Targeted imaging of esophageal adenocarcinoma with a near-infrared fluorescent peptide

Abstract

Abstract Background Targeted optical imaging offers a noninvasive and accurate method for the early detection of gastrointestinal tumors, especially for flat appearances. In our previous study, a sequence of SNFYMPL (SNF) was identified as a specific peptide to bind to esophageal carcinoma using phage-display technology.
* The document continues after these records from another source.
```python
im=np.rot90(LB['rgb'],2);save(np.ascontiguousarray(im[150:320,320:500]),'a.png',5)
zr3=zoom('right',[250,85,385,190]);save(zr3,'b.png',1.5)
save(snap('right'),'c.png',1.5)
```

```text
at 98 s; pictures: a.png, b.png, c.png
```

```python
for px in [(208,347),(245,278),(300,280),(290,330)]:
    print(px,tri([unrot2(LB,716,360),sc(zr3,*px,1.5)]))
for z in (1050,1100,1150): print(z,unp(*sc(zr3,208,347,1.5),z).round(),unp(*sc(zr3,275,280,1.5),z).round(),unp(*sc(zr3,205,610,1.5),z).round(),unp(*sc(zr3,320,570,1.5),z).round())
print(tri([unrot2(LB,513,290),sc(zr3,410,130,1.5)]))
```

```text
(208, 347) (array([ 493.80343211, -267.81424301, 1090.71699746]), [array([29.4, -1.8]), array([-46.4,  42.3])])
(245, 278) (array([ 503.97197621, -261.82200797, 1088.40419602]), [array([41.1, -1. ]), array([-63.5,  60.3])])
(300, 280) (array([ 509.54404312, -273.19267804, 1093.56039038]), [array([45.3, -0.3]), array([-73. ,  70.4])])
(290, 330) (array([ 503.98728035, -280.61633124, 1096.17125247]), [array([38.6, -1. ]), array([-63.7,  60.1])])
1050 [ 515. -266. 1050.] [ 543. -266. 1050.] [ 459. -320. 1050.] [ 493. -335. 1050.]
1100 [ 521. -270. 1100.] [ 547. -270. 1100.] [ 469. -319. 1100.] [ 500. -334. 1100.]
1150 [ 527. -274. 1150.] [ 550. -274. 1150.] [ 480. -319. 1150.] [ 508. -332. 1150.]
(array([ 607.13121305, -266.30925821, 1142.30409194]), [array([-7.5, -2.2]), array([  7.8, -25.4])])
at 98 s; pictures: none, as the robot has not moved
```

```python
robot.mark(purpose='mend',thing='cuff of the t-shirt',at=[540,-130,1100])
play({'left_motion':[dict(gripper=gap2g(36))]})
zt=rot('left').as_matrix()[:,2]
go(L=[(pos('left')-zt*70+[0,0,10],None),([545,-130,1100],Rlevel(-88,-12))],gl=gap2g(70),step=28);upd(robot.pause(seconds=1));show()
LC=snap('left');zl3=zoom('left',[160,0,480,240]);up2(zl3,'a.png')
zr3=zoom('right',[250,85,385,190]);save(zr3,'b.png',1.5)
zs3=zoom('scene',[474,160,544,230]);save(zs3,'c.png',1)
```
This study aimed to evaluate the tumor-targeting efficacy of Cy5.5-conjugated SNF probe for imaging of esophageal carcinoma in vitro and in vivo. Methods The SNF-Cy5.5 probe was synthesized and then identified using High Performance Liquid Chromatography (HPLC) and mass spectrometry (MS). Confocal fluorescence imaging and Flow cytometry analysis were performed to evaluate the binding specificity and the receptor binding affinity of SNF-Cy5.5 to OE33. In vivo imaging was performed to evaluate the targeting ability of SNF-Cy5.5 to esophageal carcinoma. Results The confocal imaging and flow cytometry analysis showed that SNF-Cy5.5 bound specifically to the plasma membrane of OE33 cells with a high affinity. In vivo, for non-block group, SNF-Cy5.5 probe exhibited rapid OE33 tumor targeting during 24 h p.i. and excellent tumor-to-background contrast at 2 h p.i. For the block group, SNF-Cy5.5 was not observed in the mice after 4 h p.i. Ex vivo imaging also revealed that a higher fluorescent signal intensity value of the tumors was clearly observed in the non-block group than that in the block group (2.6 ± 0.32 × 109 vs. 0.8 ± 0.08 × 109, p < 0.05). Conclusions SNF-Cy5.5 was synthesized and characterized with a high efficiency and purity. The higher affinity, specificity, and tumor targeting efficacy of SNF-Cy5.5 were confirmed by in vitro and in vivo tests. SNF-Cy5.5 is a promising optical probe for the imaging of esophageal adenocarcinoma.